Mediterranean Monster Cultures in the Early 1st Millennium BCE: The Marvelous Griffin Cauldrons

Why and how was a shared 'monster' culture created in the Mediterranean in the 1st millennium BCE? Taking its cue from recent methodological approaches (theories of materiality, visuality, and networks), this project focuses on the discursive and material manifestations of the monstrous as a quintessential dimension of the multiple flows of people, ideas, and objects across the Mediterranean. Responses to the monstrous and monsters as well as the determinants of these responses are at the forefront of my enquiry. This approach dictates an emphasis on both local cultures and their pan-mediterranean interconnections as constituents of a cultural koine that still eludes us mainly because of epistemological structures that until recently have emphasized the local and the particular.

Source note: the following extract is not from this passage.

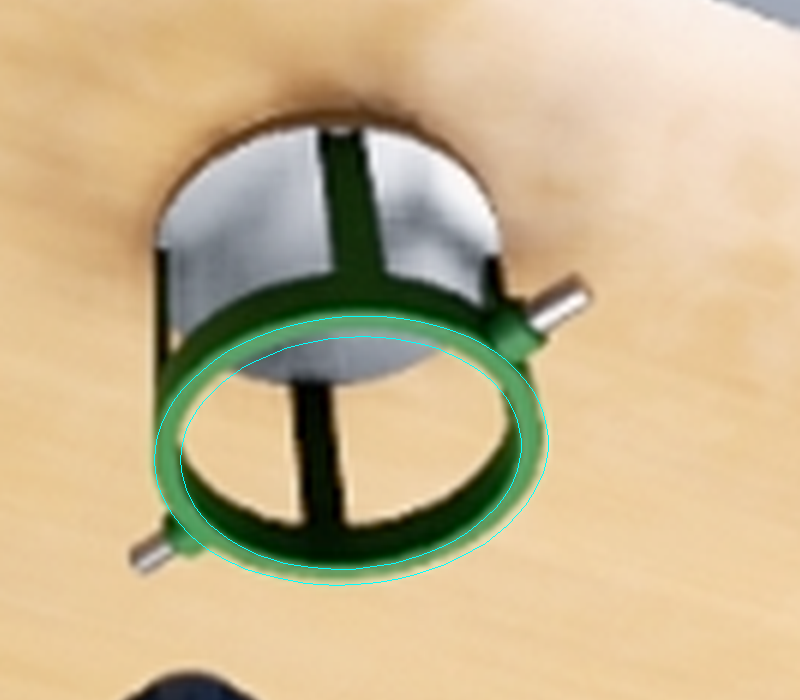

As my case study, I focus on a panoptic overview of problems related to the production, circulation, and local reception of the griffin (or 'orientalizing') cauldron across a wide swath of the Mediterranean. Technologically intricate in terms of their materiality and visuality, griffin cauldrons ushered in radically new conceptions of the monstrous. Their unprecedented life-likeness warrants attention to the technologies of affect they embody. Moreover, issues of cognitive and physical accessibility are pivotal dimensions of consumption and interaction carefully manipulated by local elites geared on amplifying their claims to exclusive social status. It is imperative, therefore, to examine the social agency of these objects in terms of the intricate nexus of relations created by them. I propose to view this nexus as an interactive web that implicates networks of producers, patrons, brokers and consumers, on the one hand; and their ways of looking, understanding, or even contributing to the evolving materiality of these artifacts, on the other. In a series of articles and in a forthcoming study, the results of which will inform the contributions to this project, I argue that these phenomena are constitutive of a pan-mediterranean culture of wonder, rare experiences and the marvelous. It is indeed rewarding to view contexts, like elite burials in Cyprus, France, and Italy or sanctuaries in Greece, in terms of the overarching cultural dynamics of the Wunderkammer in Europe of the 16th and 17th centuries CE.